Visto que os batistas do Sul professam a crença na autoridade das Escrituras, eles acreditam na depravação humana e, portanto, têm de se posicionar contra Finney, juntamente com aqueles que afirmam que os homens são pecadores e necessitam de salvação, e não de uma reforma moral auto-induzida. Os batistas do Sul crêem que a salvação procede do coração de um Deus santo, mas gracioso, que providenciou uma expiação vicária na morte de seu Filho, Jesus Cristo. Eles crêem que a salvação pode ser obtida por meio do arrependimento e da fé em Cristo, como resposta à graciosa chamada de Deus, por intermédio do poder de convencimento do Espírito Santo.

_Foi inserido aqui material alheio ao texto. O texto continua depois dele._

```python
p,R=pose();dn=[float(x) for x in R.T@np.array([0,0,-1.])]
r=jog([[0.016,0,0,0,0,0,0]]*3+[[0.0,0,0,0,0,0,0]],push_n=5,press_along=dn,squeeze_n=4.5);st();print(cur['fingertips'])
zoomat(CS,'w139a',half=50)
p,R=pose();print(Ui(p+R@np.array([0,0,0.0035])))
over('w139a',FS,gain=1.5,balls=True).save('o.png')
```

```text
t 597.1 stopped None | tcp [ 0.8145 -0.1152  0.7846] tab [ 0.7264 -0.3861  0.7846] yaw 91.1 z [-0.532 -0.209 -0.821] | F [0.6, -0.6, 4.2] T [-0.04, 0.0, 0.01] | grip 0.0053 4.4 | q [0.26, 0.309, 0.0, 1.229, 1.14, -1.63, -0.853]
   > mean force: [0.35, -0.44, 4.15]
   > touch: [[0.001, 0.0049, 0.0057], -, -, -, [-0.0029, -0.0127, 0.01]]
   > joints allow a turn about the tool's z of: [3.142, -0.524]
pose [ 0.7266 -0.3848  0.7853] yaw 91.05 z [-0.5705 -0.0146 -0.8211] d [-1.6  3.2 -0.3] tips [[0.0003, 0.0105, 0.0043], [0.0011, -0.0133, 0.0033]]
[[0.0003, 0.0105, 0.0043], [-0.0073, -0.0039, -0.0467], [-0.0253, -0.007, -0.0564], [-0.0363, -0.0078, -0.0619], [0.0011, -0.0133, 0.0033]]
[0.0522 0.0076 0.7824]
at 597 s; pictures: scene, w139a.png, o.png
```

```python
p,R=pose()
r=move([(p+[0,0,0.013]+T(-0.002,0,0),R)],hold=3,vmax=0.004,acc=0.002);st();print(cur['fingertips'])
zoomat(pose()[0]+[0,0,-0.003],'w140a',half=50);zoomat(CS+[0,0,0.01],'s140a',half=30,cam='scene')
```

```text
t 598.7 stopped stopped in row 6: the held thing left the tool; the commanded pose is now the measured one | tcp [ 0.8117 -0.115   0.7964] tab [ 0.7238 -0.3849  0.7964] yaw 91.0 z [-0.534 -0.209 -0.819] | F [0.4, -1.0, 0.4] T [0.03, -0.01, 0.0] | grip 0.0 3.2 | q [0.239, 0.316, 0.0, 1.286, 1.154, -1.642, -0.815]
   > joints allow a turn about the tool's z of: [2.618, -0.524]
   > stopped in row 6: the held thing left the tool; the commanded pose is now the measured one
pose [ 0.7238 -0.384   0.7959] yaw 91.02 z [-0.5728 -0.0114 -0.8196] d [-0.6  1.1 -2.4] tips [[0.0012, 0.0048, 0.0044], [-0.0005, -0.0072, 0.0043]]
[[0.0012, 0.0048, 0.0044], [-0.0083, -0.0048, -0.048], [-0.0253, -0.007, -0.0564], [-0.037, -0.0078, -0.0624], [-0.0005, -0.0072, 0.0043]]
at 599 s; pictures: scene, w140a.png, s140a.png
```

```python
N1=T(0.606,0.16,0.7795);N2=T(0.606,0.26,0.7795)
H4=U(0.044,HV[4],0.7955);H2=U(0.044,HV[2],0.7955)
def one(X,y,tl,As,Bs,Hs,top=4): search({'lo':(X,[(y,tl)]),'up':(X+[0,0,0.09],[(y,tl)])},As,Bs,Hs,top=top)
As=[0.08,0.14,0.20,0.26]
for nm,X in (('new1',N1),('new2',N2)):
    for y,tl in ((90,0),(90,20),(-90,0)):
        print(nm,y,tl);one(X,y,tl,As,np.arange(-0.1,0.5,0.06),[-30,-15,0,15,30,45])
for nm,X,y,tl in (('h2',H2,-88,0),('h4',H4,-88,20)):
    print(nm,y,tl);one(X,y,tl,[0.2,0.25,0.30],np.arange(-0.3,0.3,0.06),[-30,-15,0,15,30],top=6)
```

Essas crenças devem compelir os batistas do Sul a repudiarem sua associação teológica e metodológica com Charles Finney, impulsionando-os a se aproximarem do modelo fornecido por Asahel Nettleton, que incorporou a teologia e a prática sobre a qual a Convenção foi estabelecida. Finney acreditava que seus dias necessitavam de uma mudança rumo ao arminianismo, para que houvesse equilíbrio. A influência de Finney causou um mudança extrema na direção da responsabilidade humana. Os batistas do Sul precisam contra-balancear a excessiva mudança de Charles Finney em direção ao homem, atingindo novamente o equilíbrio bíblico em sua teologia e prática de evangelismo.
Em dias recentes, regozijei-me em ouvir o Dr. Timothy George afirmando ser excelente o fato de que os batistas do Sul estão abrindo novamente o diálogo a respeito destes assuntos cruciais. Conforme disse o Dr. George, é positivo que estejamos conversando sobre a doutrina da salvação nestes dias, em vez de estarmos falando sobre a ordenação de homossexuais ao ministério. Isso testemunha a certeza da autoridade bíblica em nossa família de fé. Portanto, andemos juntos, com a Bíblia e o coração abertos, tendo uma conduta controlada por Cristo, restabelecendo o equilíbrio correto entre a soberania de Deus e a responsabilidade humana, na soteriologia.